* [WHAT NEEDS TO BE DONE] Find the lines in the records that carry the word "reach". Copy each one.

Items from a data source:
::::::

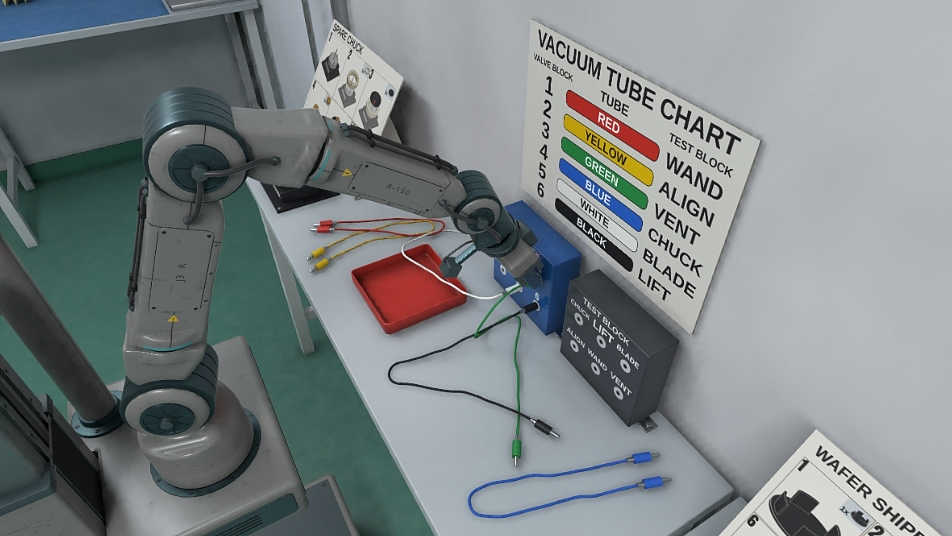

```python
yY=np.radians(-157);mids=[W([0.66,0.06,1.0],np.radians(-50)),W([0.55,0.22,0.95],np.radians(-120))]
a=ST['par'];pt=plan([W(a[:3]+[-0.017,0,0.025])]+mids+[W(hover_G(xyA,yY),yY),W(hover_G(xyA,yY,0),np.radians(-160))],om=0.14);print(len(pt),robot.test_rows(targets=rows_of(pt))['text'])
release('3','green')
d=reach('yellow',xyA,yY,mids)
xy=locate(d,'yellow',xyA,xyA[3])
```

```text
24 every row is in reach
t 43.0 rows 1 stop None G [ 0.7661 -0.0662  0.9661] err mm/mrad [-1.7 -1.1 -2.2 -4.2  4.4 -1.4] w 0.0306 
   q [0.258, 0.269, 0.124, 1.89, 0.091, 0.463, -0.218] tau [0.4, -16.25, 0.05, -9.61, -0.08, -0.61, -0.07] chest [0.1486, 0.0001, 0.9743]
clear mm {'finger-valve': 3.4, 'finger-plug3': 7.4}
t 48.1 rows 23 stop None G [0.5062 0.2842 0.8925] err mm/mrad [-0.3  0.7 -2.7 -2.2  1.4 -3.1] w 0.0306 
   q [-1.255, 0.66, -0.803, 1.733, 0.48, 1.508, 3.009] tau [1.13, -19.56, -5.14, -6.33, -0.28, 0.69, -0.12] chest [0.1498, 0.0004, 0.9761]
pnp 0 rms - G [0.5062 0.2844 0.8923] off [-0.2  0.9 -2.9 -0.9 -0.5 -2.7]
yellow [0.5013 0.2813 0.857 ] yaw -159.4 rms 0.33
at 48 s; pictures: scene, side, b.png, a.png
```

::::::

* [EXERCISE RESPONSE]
d=reach('yellow',xyA,yY,mids)
24 every row is in reach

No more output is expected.